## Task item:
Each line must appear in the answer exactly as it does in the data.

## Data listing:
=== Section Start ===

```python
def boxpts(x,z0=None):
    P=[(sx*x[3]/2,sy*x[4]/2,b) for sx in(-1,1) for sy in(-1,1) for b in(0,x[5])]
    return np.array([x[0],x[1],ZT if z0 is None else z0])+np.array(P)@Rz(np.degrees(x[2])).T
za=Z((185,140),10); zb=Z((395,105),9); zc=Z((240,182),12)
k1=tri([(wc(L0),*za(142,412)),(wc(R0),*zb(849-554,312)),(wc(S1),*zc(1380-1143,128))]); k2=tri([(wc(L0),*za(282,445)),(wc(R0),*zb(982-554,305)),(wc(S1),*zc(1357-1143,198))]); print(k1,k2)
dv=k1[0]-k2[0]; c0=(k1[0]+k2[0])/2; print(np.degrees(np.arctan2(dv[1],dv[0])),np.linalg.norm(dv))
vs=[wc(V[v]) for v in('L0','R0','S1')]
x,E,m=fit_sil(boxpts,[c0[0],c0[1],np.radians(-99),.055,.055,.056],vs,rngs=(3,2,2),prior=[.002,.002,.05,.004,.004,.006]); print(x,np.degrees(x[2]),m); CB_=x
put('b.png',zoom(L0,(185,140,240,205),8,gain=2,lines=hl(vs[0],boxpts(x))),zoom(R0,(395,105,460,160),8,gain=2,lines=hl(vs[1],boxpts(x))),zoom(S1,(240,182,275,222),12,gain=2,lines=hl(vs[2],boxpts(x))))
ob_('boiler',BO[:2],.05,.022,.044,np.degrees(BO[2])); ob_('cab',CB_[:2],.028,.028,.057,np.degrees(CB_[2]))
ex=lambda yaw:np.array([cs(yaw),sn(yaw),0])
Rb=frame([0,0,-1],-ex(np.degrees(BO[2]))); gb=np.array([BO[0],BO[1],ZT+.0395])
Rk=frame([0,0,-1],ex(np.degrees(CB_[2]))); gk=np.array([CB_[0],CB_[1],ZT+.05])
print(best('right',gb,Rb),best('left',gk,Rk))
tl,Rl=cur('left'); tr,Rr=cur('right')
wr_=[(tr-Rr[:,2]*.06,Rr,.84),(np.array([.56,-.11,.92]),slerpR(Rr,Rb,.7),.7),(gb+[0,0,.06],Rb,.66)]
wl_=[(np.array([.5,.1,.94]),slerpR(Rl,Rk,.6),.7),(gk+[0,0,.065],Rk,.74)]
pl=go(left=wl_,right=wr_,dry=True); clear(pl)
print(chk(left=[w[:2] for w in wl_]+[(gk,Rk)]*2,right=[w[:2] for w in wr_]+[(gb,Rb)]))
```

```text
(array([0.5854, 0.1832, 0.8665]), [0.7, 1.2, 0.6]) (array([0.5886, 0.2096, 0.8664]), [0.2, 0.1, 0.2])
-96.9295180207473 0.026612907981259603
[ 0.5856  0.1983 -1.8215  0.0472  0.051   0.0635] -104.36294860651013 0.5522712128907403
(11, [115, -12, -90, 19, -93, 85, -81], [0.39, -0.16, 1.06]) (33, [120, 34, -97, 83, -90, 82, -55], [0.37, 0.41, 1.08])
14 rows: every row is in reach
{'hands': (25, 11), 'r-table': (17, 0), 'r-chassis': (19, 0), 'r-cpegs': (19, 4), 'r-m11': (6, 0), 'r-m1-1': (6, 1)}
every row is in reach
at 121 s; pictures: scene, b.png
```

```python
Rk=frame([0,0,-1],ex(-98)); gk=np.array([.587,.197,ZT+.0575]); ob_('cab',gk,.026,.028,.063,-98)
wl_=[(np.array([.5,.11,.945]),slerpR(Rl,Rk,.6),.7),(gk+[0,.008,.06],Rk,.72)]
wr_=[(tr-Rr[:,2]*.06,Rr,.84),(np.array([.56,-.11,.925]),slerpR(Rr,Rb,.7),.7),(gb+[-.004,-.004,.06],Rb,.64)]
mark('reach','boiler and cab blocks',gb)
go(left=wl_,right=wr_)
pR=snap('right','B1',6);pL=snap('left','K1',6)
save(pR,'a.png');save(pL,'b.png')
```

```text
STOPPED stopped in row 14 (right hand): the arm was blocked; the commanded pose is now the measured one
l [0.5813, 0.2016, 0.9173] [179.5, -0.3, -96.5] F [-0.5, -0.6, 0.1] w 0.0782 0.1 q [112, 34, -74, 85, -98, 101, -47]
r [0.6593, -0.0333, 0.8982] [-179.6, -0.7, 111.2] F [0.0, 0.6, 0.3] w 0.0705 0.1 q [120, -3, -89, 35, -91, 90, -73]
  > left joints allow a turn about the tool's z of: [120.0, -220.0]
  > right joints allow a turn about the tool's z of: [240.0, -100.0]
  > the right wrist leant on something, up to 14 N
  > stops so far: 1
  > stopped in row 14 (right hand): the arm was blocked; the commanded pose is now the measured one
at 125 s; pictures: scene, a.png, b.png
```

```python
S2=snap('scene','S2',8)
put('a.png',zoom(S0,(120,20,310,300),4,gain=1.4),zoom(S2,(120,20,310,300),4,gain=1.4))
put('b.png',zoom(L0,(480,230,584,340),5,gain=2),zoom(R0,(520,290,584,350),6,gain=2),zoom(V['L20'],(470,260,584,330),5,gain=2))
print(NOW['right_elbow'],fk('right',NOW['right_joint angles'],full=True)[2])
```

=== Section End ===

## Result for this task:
```python
def boxpts(x,z0=None):
    P=[(sx*x[3]/2,sy*x[4]/2,b) for sx in(-1,1) for sy in(-1,1) for b in(0,x[5])]
    return np.array([x[0],x[1],ZT if z0 is None else z0])+np.array(P)@Rz(np.degrees(x[2])).T
za=Z((185,140),10); zb=Z((395,105),9); zc=Z((240,182),12)
k1=tri([(wc(L0),*za(142,412)),(wc(R0),*zb(849-554,312)),(wc(S1),*zc(1380-1143,128))]); k2=tri([(wc(L0),*za(282,445)),(wc(R0),*zb(982-554,305)),(wc(S1),*zc(1357-1143,198))]); print(k1,k2)
dv=k1[0]-k2[0]; c0=(k1[0]+k2[0])/2; print(np.degrees(np.arctan2(dv[1],dv[0])),np.linalg.norm(dv))
vs=[wc(V[v]) for v in('L0','R0','S1')]
x,E,m=fit_sil(boxpts,[c0[0],c0[1],np.radians(-99),.055,.055,.056],vs,rngs=(3,2,2),prior=[.002,.002,.05,.004,.004,.006]); print(x,np.degrees(x[2]),m); CB_=x
put('b.png',zoom(L0,(185,140,240,205),8,gain=2,lines=hl(vs[0],boxpts(x))),zoom(R0,(395,105,460,160),8,gain=2,lines=hl(vs[1],boxpts(x))),zoom(S1,(240,182,275,222),12,gain=2,lines=hl(vs[2],boxpts(x))))
ob_('boiler',BO[:2],.05,.022,.044,np.degrees(BO[2])); ob_('cab',CB_[:2],.028,.028,.057,np.degrees(CB_[2]))
ex=lambda yaw:np.array([cs(yaw),sn(yaw),0])
Rb=frame([0,0,-1],-ex(np.degrees(BO[2]))); gb=np.array([BO[0],BO[1],ZT+.0395])
Rk=frame([0,0,-1],ex(np.degrees(CB_[2]))); gk=np.array([CB_[0],CB_[1],ZT+.05])
print(best('right',gb,Rb),best('left',gk,Rk))
tl,Rl=cur('left'); tr,Rr=cur('right')
wr_=[(tr-Rr[:,2]*.06,Rr,.84),(np.array([.56,-.11,.92]),slerpR(Rr,Rb,.7),.7),(gb+[0,0,.06],Rb,.66)]
wl_=[(np.array([.5,.1,.94]),slerpR(Rl,Rk,.6),.7),(gk+[0,0,.065],Rk,.74)]
pl=go(left=wl_,right=wr_,dry=True); clear(pl)
print(chk(left=[w[:2] for w in wl_]+[(gk,Rk)]*2,right=[w[:2] for w in wr_]+[(gb,Rb)]))
```

```text
(array([0.5854, 0.1832, 0.8665]), [0.7, 1.2, 0.6]) (array([0.5886, 0.2096, 0.8664]), [0.2, 0.1, 0.2])
-96.9295180207473 0.026612907981259603
[ 0.5856  0.1983 -1.8215  0.0472  0.051   0.0635] -104.36294860651013 0.5522712128907403
(11, [115, -12, -90, 19, -93, 85, -81], [0.39, -0.16, 1.06]) (33, [120, 34, -97, 83, -90, 82, -55], [0.37, 0.41, 1.08])
14 rows: every row is in reach
{'hands': (25, 11), 'r-table': (17, 0), 'r-chassis': (19, 0), 'r-cpegs': (19, 4), 'r-m11': (6, 0), 'r-m1-1': (6, 1)}
every row is in reach
at 121 s; pictures: scene, b.png
```

```python
Rk=frame([0,0,-1],ex(-98)); gk=np.array([.587,.197,ZT+.0575]); ob_('cab',gk,.026,.028,.063,-98)
wl_=[(np.array([.5,.11,.945]),slerpR(Rl,Rk,.6),.7),(gk+[0,.008,.06],Rk,.72)]
wr_=[(tr-Rr[:,2]*.06,Rr,.84),(np.array([.56,-.11,.925]),slerpR(Rr,Rb,.7),.7),(gb+[-.004,-.004,.06],Rb,.64)]
mark('reach','boiler and cab blocks',gb)
go(left=wl_,right=wr_)
pR=snap('right','B1',6);pL=snap('left','K1',6)
save(pR,'a.png');save(pL,'b.png')
```

```text
STOPPED stopped in row 14 (right hand): the arm was blocked; the commanded pose is now the measured one
l [0.5813, 0.2016, 0.9173] [179.5, -0.3, -96.5] F [-0.5, -0.6, 0.1] w 0.0782 0.1 q [112, 34, -74, 85, -98, 101, -47]
r [0.6593, -0.0333, 0.8982] [-179.6, -0.7, 111.2] F [0.0, 0.6, 0.3] w 0.0705 0.1 q [120, -3, -89, 35, -91, 90, -73]
  > left joints allow a turn about the tool's z of: [120.0, -220.0]
  > right joints allow a turn about the tool's z of: [240.0, -100.0]
  > the right wrist leant on something, up to 14 N
  > stops so far: 1
  > stopped in row 14 (right hand): the arm was blocked; the commanded pose is now the measured one
at 125 s; pictures: scene, a.png, b.png
```

```python
S2=snap('scene','S2',8)
put('a.png',zoom(S0,(120,20,310,300),4,gain=1.4),zoom(S2,(120,20,310,300),4,gain=1.4))
put('b.png',zoom(L0,(480,230,584,340),5,gain=2),zoom(R0,(520,290,584,350),6,gain=2),zoom(V['L20'],(470,260,584,330),5,gain=2))
print(NOW['right_elbow'],fk('right',NOW['right_joint angles'],full=True)[2])
```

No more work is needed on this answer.